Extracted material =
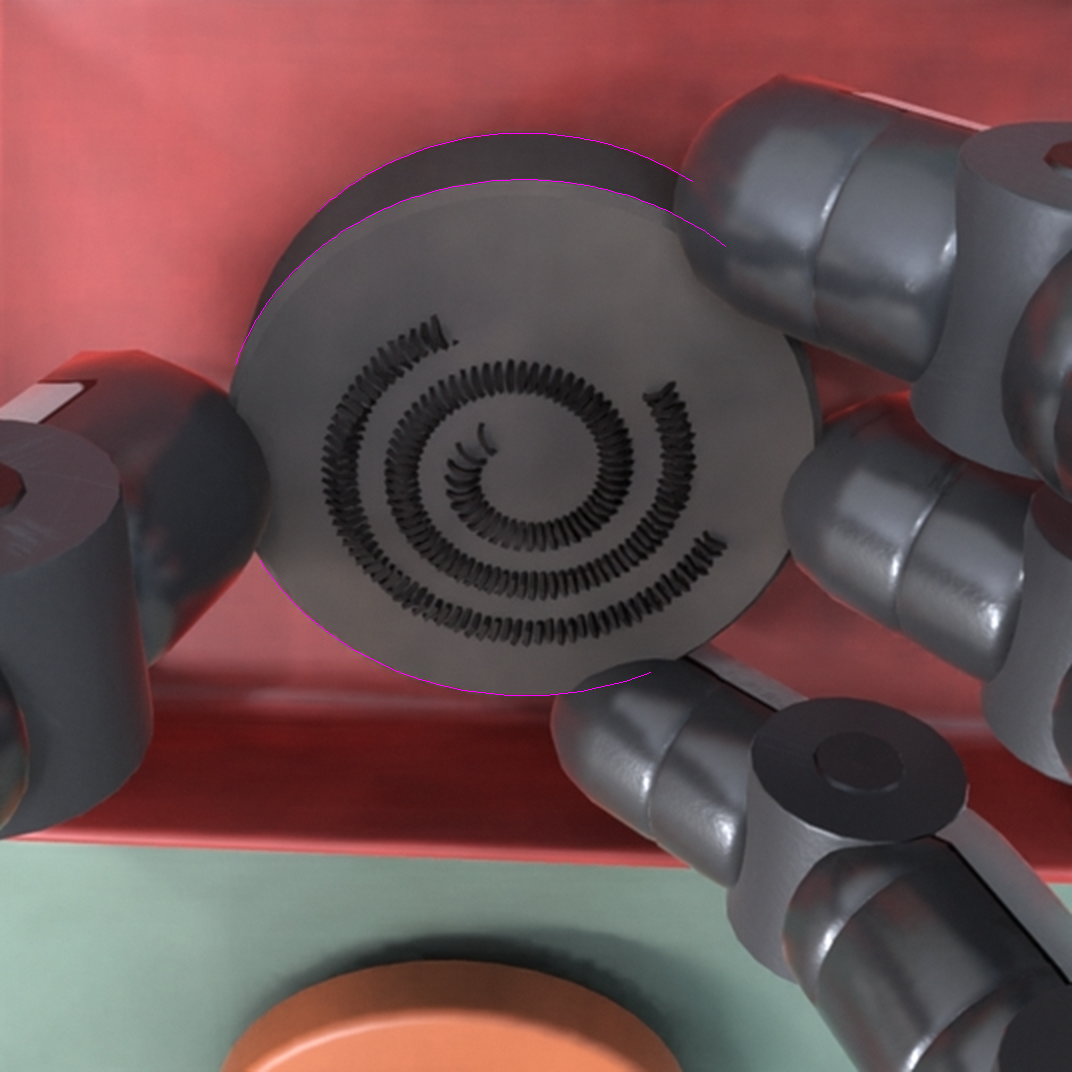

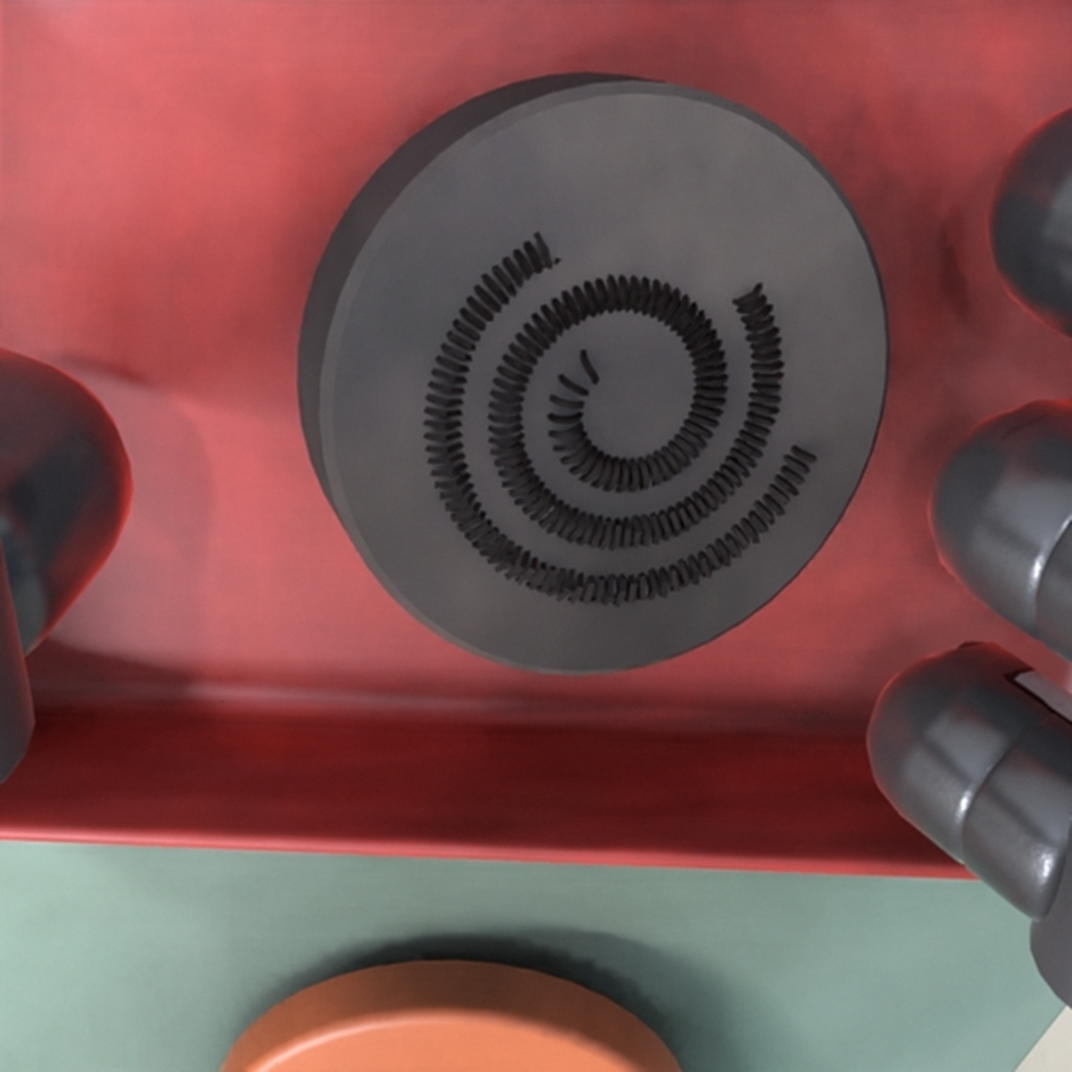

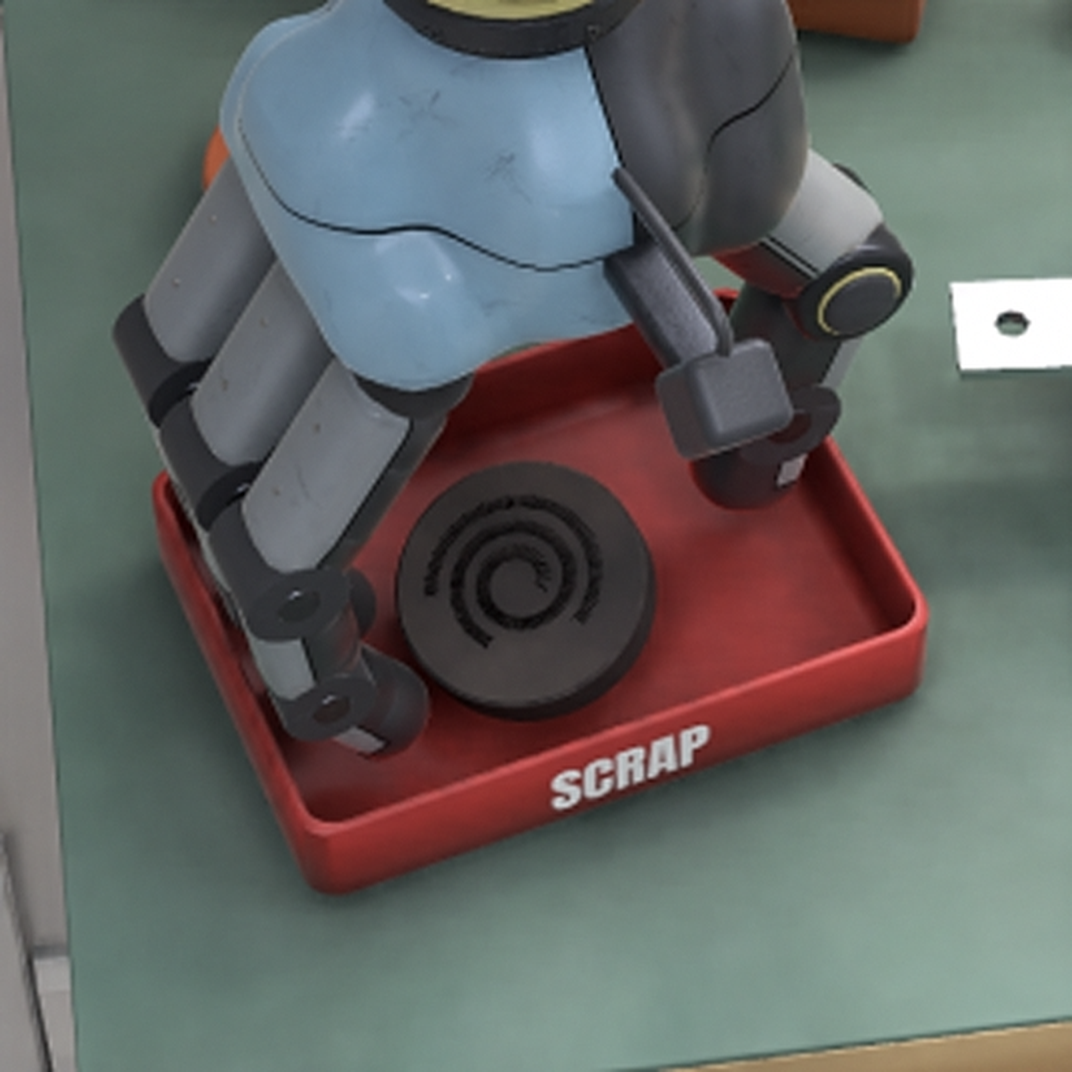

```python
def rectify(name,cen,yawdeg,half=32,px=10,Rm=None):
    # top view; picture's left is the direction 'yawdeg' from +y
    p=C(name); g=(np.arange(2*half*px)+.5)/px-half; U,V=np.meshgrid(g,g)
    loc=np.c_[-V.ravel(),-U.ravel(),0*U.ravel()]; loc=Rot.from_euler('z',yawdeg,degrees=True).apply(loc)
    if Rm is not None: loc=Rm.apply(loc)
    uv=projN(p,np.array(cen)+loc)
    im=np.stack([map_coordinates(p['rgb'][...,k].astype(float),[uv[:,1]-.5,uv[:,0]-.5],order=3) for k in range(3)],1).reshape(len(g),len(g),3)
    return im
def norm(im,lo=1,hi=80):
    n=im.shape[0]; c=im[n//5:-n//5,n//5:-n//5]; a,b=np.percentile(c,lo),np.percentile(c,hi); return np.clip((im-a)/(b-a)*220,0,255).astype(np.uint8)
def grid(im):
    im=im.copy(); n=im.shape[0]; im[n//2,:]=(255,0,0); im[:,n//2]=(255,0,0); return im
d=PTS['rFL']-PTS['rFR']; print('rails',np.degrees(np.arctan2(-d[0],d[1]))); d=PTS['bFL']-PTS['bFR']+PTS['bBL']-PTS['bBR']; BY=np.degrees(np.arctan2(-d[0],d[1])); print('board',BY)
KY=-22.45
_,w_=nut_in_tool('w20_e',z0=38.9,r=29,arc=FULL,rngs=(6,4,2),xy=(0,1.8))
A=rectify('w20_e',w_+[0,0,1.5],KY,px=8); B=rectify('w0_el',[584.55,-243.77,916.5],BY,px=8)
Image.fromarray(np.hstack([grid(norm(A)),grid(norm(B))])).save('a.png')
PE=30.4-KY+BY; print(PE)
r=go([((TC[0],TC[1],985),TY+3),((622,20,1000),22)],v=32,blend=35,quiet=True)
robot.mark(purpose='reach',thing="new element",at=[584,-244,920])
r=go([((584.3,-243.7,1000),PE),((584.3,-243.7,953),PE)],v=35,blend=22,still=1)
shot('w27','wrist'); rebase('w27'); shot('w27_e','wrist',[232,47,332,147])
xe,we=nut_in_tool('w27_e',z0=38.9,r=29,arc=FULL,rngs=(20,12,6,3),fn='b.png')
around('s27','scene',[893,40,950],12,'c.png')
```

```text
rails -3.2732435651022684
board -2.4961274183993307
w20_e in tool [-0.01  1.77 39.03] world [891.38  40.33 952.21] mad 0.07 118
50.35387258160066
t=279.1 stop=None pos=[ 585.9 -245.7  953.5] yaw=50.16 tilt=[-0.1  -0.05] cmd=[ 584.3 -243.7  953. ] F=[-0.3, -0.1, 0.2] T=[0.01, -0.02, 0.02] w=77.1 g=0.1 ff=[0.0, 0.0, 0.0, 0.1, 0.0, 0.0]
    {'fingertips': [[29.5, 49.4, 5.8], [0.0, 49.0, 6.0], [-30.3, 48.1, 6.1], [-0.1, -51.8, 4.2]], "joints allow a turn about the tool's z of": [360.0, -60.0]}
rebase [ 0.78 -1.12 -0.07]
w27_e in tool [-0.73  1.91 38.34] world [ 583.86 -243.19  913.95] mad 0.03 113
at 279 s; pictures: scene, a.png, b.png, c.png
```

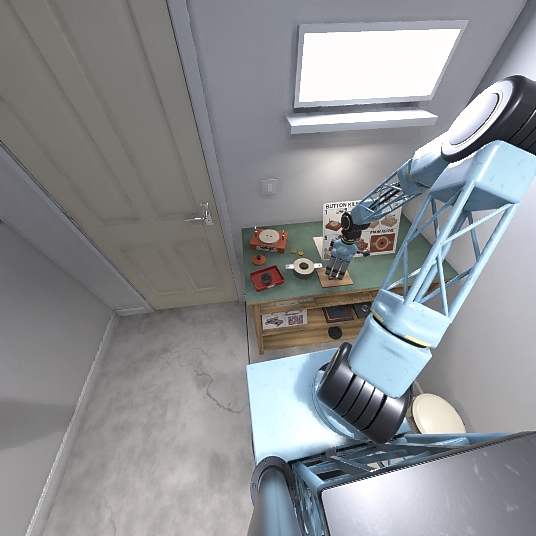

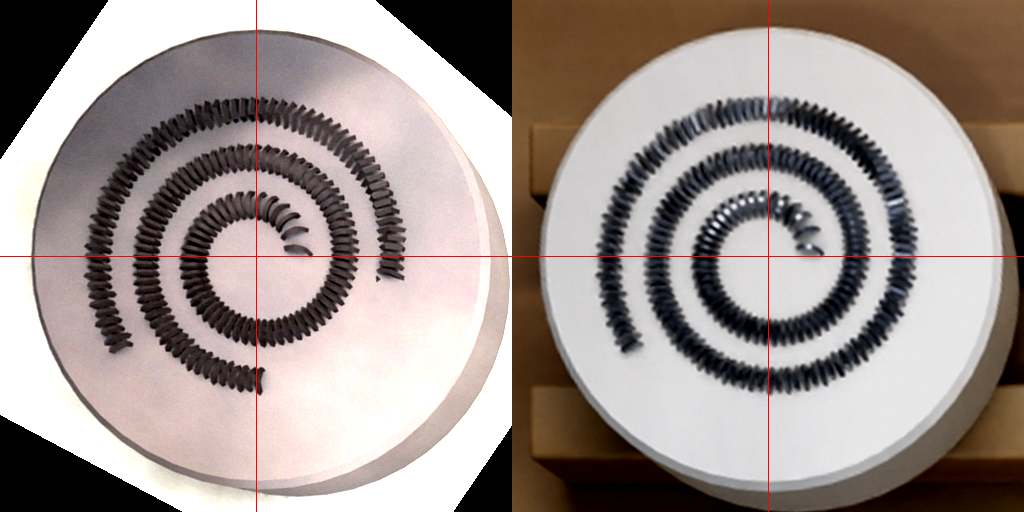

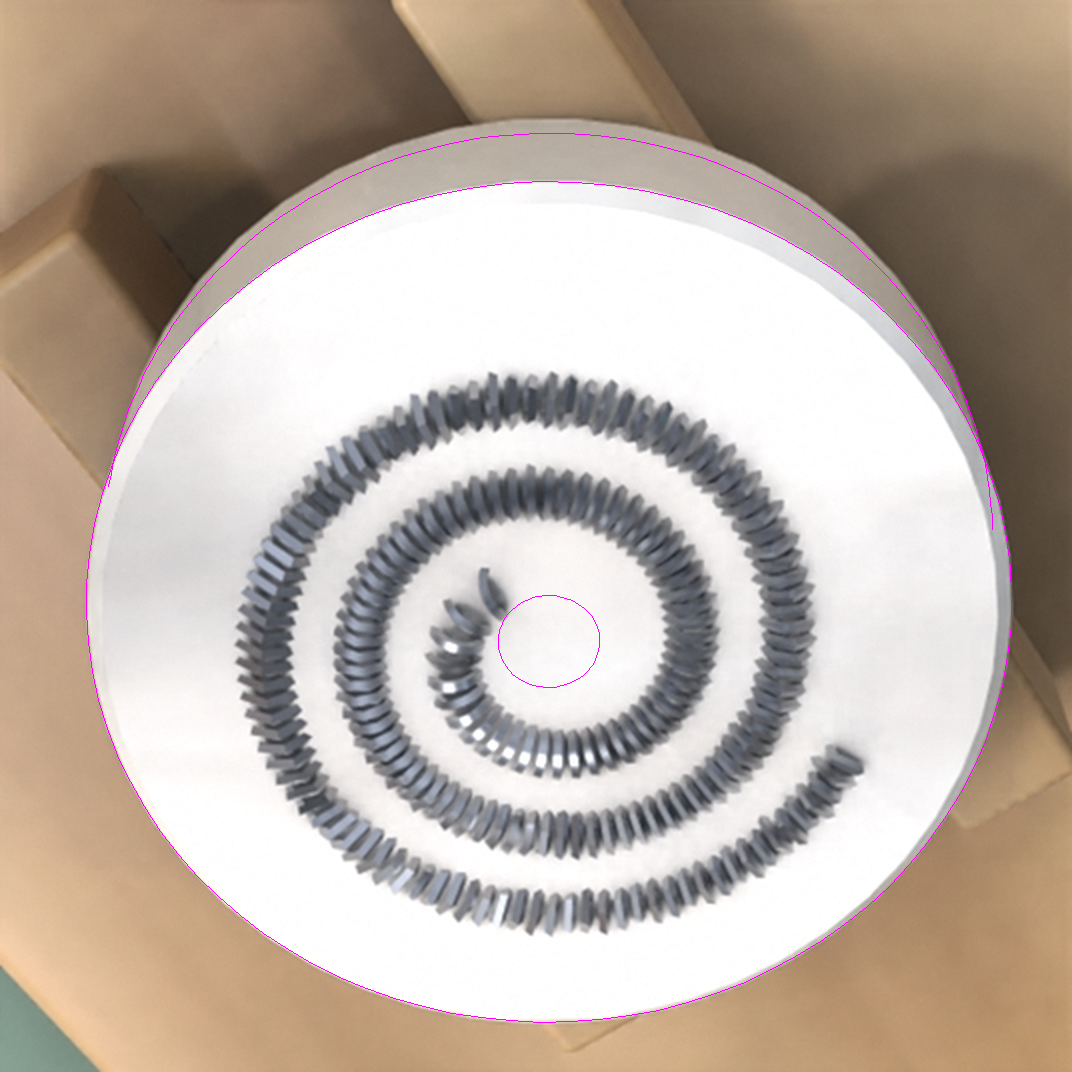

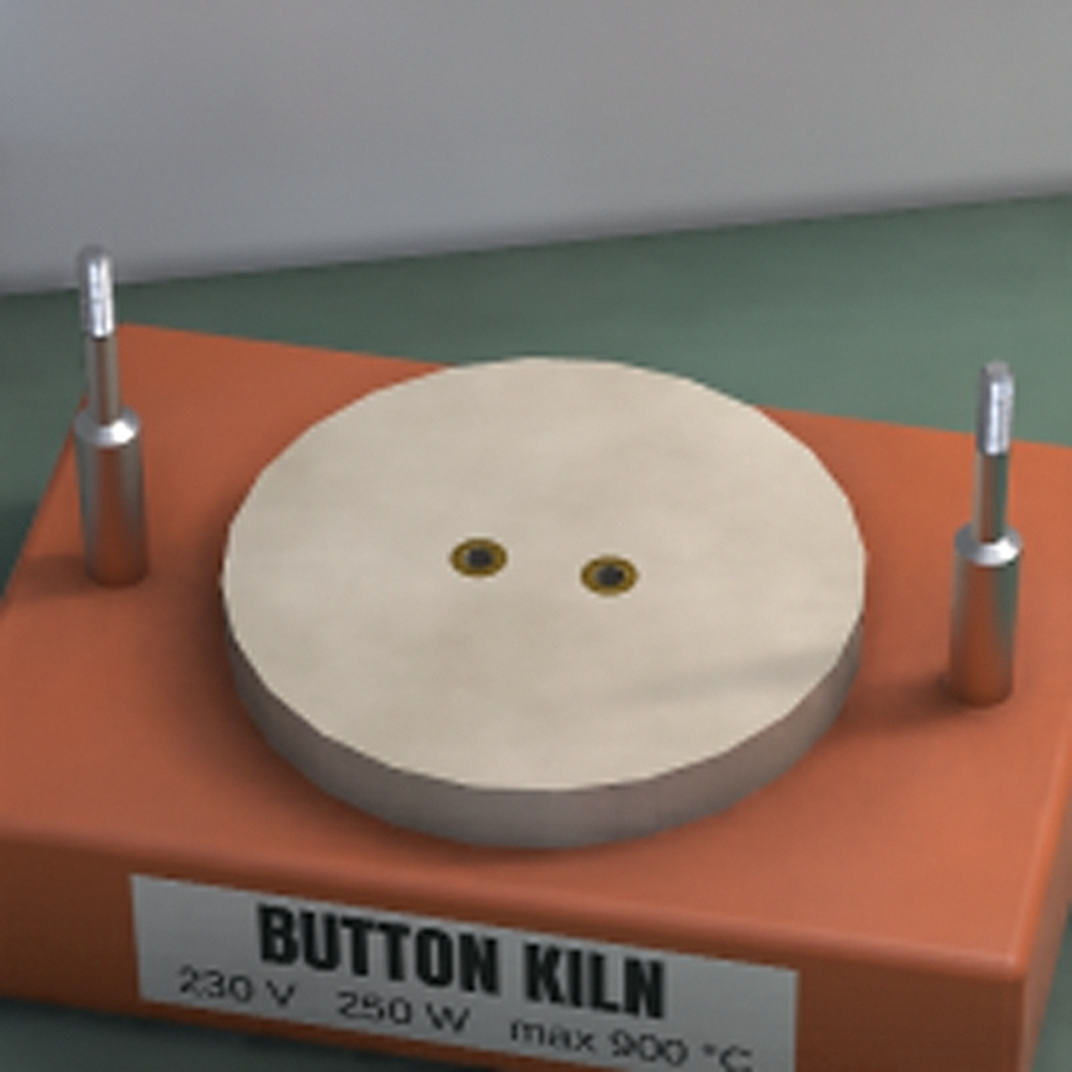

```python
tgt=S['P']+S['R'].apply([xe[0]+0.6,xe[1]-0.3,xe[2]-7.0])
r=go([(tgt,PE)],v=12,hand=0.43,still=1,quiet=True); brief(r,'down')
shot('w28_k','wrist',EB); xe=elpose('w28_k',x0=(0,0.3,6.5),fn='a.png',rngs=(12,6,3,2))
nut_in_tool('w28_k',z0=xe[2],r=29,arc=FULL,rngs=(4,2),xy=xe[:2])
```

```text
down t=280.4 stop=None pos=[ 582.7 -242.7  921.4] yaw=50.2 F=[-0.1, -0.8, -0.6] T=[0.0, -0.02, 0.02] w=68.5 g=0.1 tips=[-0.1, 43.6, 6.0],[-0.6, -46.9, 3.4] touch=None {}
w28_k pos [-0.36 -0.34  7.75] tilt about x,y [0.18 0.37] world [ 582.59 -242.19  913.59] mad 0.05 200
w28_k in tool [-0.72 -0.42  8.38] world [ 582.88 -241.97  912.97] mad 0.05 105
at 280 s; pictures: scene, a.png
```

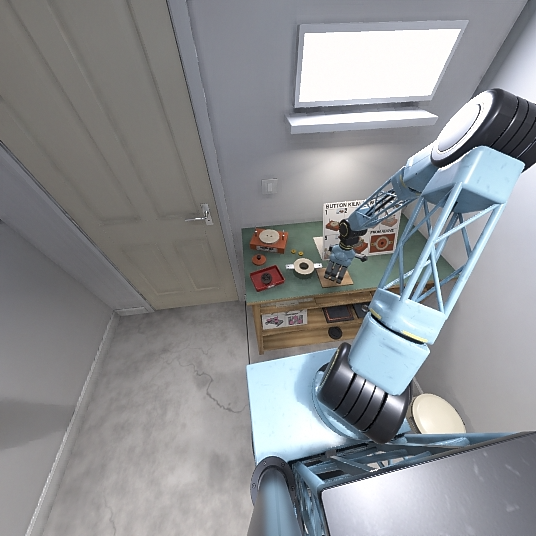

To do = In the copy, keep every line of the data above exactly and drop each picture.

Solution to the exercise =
```python
def rectify(name,cen,yawdeg,half=32,px=10,Rm=None):
    # top view; picture's left is the direction 'yawdeg' from +y
    p=C(name); g=(np.arange(2*half*px)+.5)/px-half; U,V=np.meshgrid(g,g)
    loc=np.c_[-V.ravel(),-U.ravel(),0*U.ravel()]; loc=Rot.from_euler('z',yawdeg,degrees=True).apply(loc)
    if Rm is not None: loc=Rm.apply(loc)
    uv=projN(p,np.array(cen)+loc)
    im=np.stack([map_coordinates(p['rgb'][...,k].astype(float),[uv[:,1]-.5,uv[:,0]-.5],order=3) for k in range(3)],1).reshape(len(g),len(g),3)
    return im
def norm(im,lo=1,hi=80):
    n=im.shape[0]; c=im[n//5:-n//5,n//5:-n//5]; a,b=np.percentile(c,lo),np.percentile(c,hi); return np.clip((im-a)/(b-a)*220,0,255).astype(np.uint8)
def grid(im):
    im=im.copy(); n=im.shape[0]; im[n//2,:]=(255,0,0); im[:,n//2]=(255,0,0); return im
d=PTS['rFL']-PTS['rFR']; print('rails',np.degrees(np.arctan2(-d[0],d[1]))); d=PTS['bFL']-PTS['bFR']+PTS['bBL']-PTS['bBR']; BY=np.degrees(np.arctan2(-d[0],d[1])); print('board',BY)
KY=-22.45
_,w_=nut_in_tool('w20_e',z0=38.9,r=29,arc=FULL,rngs=(6,4,2),xy=(0,1.8))
A=rectify('w20_e',w_+[0,0,1.5],KY,px=8); B=rectify('w0_el',[584.55,-243.77,916.5],BY,px=8)
Image.fromarray(np.hstack([grid(norm(A)),grid(norm(B))])).save('a.png')
PE=30.4-KY+BY; print(PE)
r=go([((TC[0],TC[1],985),TY+3),((622,20,1000),22)],v=32,blend=35,quiet=True)
robot.mark(purpose='reach',thing="new element",at=[584,-244,920])
r=go([((584.3,-243.7,1000),PE),((584.3,-243.7,953),PE)],v=35,blend=22,still=1)
shot('w27','wrist'); rebase('w27'); shot('w27_e','wrist',[232,47,332,147])
xe,we=nut_in_tool('w27_e',z0=38.9,r=29,arc=FULL,rngs=(20,12,6,3),fn='b.png')
around('s27','scene',[893,40,950],12,'c.png')
```

```text
rails -3.2732435651022684
board -2.4961274183993307
w20_e in tool [-0.01  1.77 39.03] world [891.38  40.33 952.21] mad 0.07 118
50.35387258160066
t=279.1 stop=None pos=[ 585.9 -245.7  953.5] yaw=50.16 tilt=[-0.1  -0.05] cmd=[ 584.3 -243.7  953. ] F=[-0.3, -0.1, 0.2] T=[0.01, -0.02, 0.02] w=77.1 g=0.1 ff=[0.0, 0.0, 0.0, 0.1, 0.0, 0.0]
    {'fingertips': [[29.5, 49.4, 5.8], [0.0, 49.0, 6.0], [-30.3, 48.1, 6.1], [-0.1, -51.8, 4.2]], "joints allow a turn about the tool's z of": [360.0, -60.0]}
rebase [ 0.78 -1.12 -0.07]
w27_e in tool [-0.73  1.91 38.34] world [ 583.86 -243.19  913.95] mad 0.03 113
at 279 s; pictures: scene, a.png, b.png, c.png
```





```python
tgt=S['P']+S['R'].apply([xe[0]+0.6,xe[1]-0.3,xe[2]-7.0])
r=go([(tgt,PE)],v=12,hand=0.43,still=1,quiet=True); brief(r,'down')
shot('w28_k','wrist',EB); xe=elpose('w28_k',x0=(0,0.3,6.5),fn='a.png',rngs=(12,6,3,2))
nut_in_tool('w28_k',z0=xe[2],r=29,arc=FULL,rngs=(4,2),xy=xe[:2])
```

```text
down t=280.4 stop=None pos=[ 582.7 -242.7  921.4] yaw=50.2 F=[-0.1, -0.8, -0.6] T=[0.0, -0.02, 0.02] w=68.5 g=0.1 tips=[-0.1, 43.6, 6.0],[-0.6, -46.9, 3.4] touch=None {}
w28_k pos [-0.36 -0.34  7.75] tilt about x,y [0.18 0.37] world [ 582.59 -242.19  913.59] mad 0.05 200
w28_k in tool [-0.72 -0.42  8.38] world [ 582.88 -241.97  912.97] mad 0.05 105
at 280 s; pictures: scene, a.png
```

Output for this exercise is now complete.